Dave Dixon is dogged in his pursuit of the best data. He asked the DOH to explain the breakthrough identification process. We know there are issues in fully identifying those who are vaccinated and then matching them to cases, hospitalizations and deaths. You can see from the answer below to questions 1 and 2 that the state consistently errs on the side of not identifying a case as vaxed. It is apparent to me that the state is consistently misclassifying a large number of events as unvaxed when they are in fact occurring in vaxed persons. This is to some extent intentional, as it supports the states messaging on getting vaxed. But it is an atrocious betraying of public duty.
Here is Dave’s request:
“I am curious about the process MDH uses to identify breakthrough Covid cases. Can you briefly explain the process and data that is used? Specific questions: 1. Are cases reviewed electronically, such as in a data base process, or manually? 2. What information types are used to match cases to vaccination records; name, birth date, social security number, or some other identifying information? 3. What is the process to ensure that breakthrough cases are not missed? Is there a manual review or audit process? 3. How common is it for small errors in the data, such as name spelling, etc. to affect the matching process? Does MDH maintain any statistics on the incidence of matching errors? 4. What % of cases are interviewed to determine if they are actually vaccinated, but not in MDH’s data bases (such as vaccinated out of state, or VA, etc.)? Please provide any information that you are able to. If these types of questions are beyond the scope of the IDEPC Comment process please let me know and I can file data practice act requests instead.”
Here is the explanation DOH sent to Dave:
“Questions 1 and 2: All reported COVID-19 cases are reviewed manually. Case information is matched to vaccination information that is reported to the Minnesota Immunization Information Connection (MIIC) via a bulk matching process using patient first and last name and date of birth. If these demographics are not sufficient to identify an exact match (e.g. multiple people with the same first name, last name, and DOB are identified) then immunization information will not be pulled from MIIC. We also collect self-report vaccination information from patients and health care providers. In order for this information to be considered sufficient to determine if a case meets the vaccine breakthrough case definition, the self-reported information must contain the vaccine manufacturer and administration dates. Case and vaccination information are then reviewed to ensure they meet the vaccine breakthrough definition. This includes: 1) Checking that an individual has received an FDA authorized or approved COVID-19 vaccine; 2) Checking that an individual has received the appropriate number of doses to be classified as fully vaccinated or fully vaccinated and boosted, and 3) Comparing vaccination dates to specimen collection dates to ensure that the case occurred at least 14-days after the completion of the vaccination primary series or administration of a booster dose.
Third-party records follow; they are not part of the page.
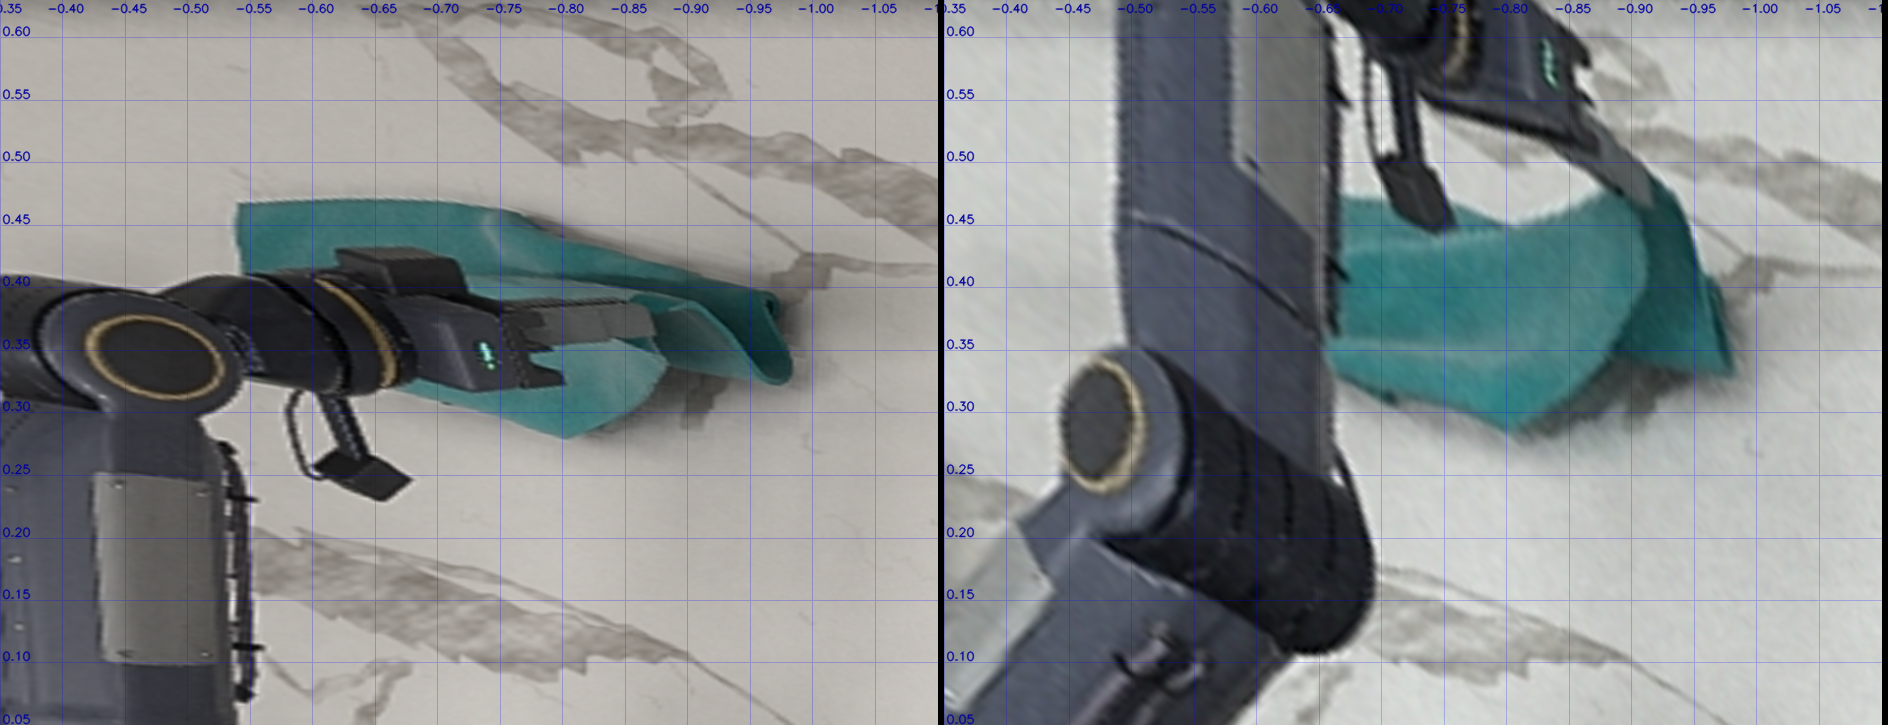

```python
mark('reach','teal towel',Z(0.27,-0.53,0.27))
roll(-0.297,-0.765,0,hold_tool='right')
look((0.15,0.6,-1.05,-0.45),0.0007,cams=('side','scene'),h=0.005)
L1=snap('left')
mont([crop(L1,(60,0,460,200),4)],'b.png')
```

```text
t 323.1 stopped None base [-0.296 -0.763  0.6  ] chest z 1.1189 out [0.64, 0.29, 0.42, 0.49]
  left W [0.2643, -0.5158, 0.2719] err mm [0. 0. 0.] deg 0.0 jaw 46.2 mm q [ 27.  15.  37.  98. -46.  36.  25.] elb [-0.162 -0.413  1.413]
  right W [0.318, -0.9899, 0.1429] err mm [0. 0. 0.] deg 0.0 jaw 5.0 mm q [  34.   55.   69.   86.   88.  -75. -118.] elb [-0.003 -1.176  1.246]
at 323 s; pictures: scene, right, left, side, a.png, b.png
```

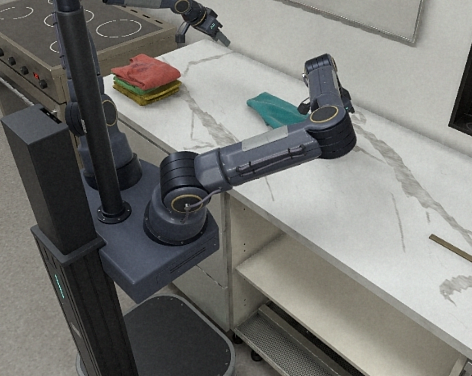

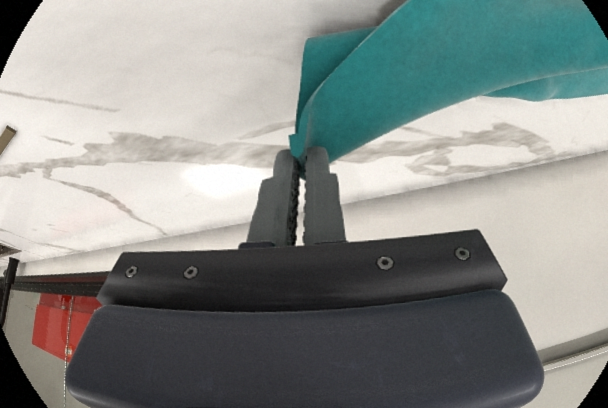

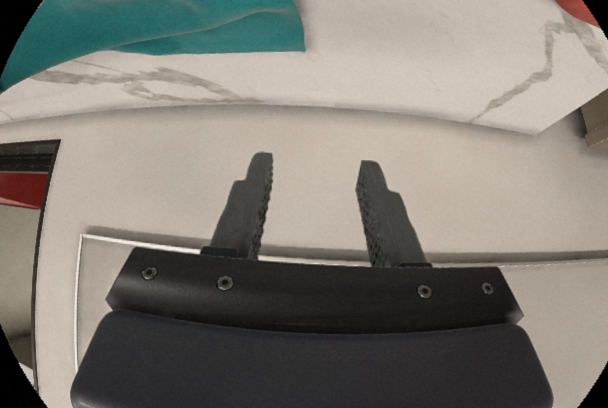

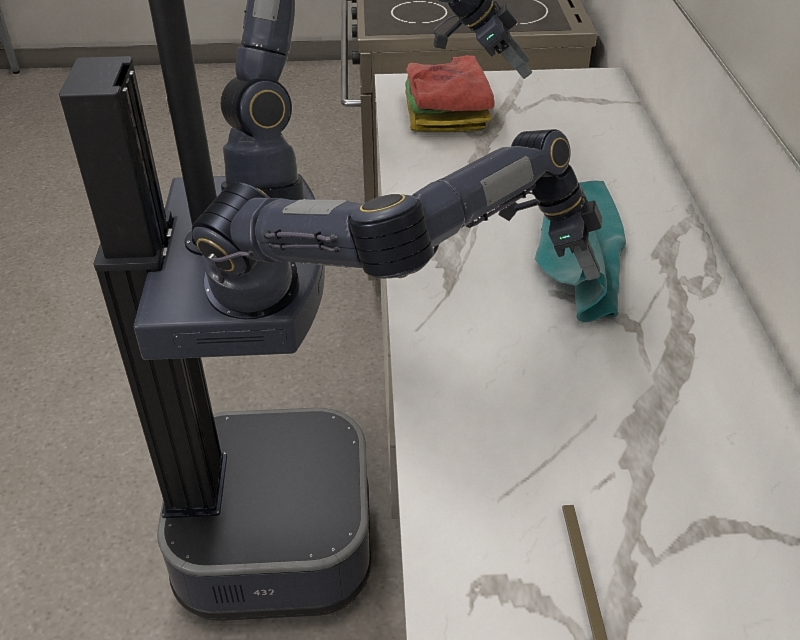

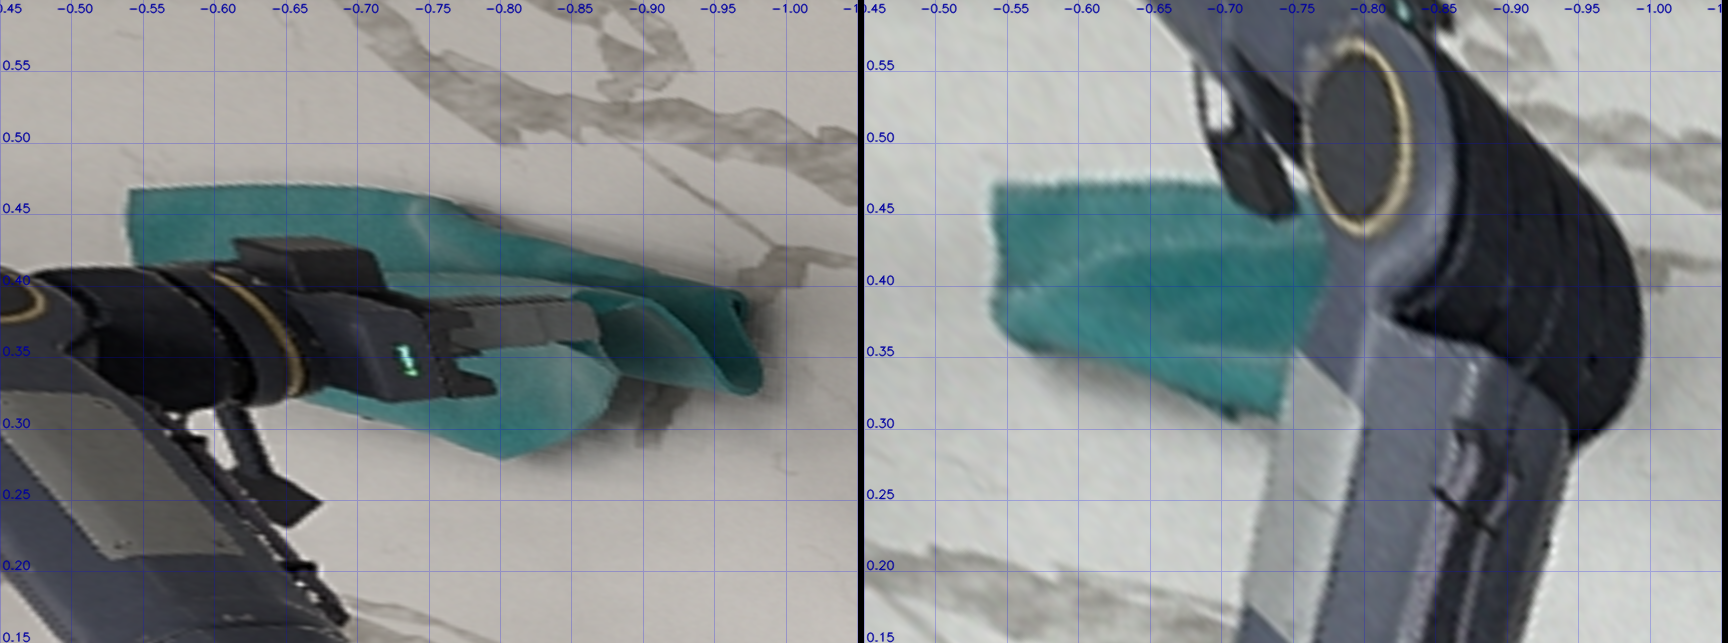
Question 3. Data undergo a series of both manual and automated checks every week to identify if errors have occurred. However, no process could completely capture every single vaccine breakthrough case in the state. We are currently improving the matching processor to take into account additional factors – this helps us identify more misspellings, reordering of names/last names/hyphenated names, and other common errors in data sets this large. Not all cases are interviewed and even with case interviews patient recall of exact vaccination dates may not be perfect, patients can choose not to report vaccination information, or may not readily have access to their official vaccination records. Not all providers report vaccination data to MIIC, including federal providers such as the VA, or out-of-state vaccination sites, however some do get reported to us and we take all the data we can, knowing that there are some gaps. In some instances, we do not have enough patient information to match a case to the vaccination record in MIIC. However, we estimate that we are able to match at least 90% of our cases to their vaccination information, therefore the impact on the overall rate is likely small.
Question 4. As we have transitioned to a more sustainable model for disease follow up, we are interviewing very few cases on a regular basis. We try to follow up more intensively where epidemiologically necessary/beneficial, but most cases do not get interviewed. In general, when we’ve had larger waves of case data and we’ve looked at how much vaccine data has come through via our matching process vs. self-report, the self-reported answers that were NOT reported through other means were a tiny percentage of the overall data. We try to be transparent in putting out all the data we receive or are able to match and we will continue to post new data to the website as it becomes available. However, vaccine breakthrough data is just a piece of what’s happening in terms of disease transmission and vaccination. Efficacy data from controlled studies is often updated and posted on the CDC website and through other sources – vaccine breakthrough data should not be mistaken or misinterpreted as true vaccine efficacy.”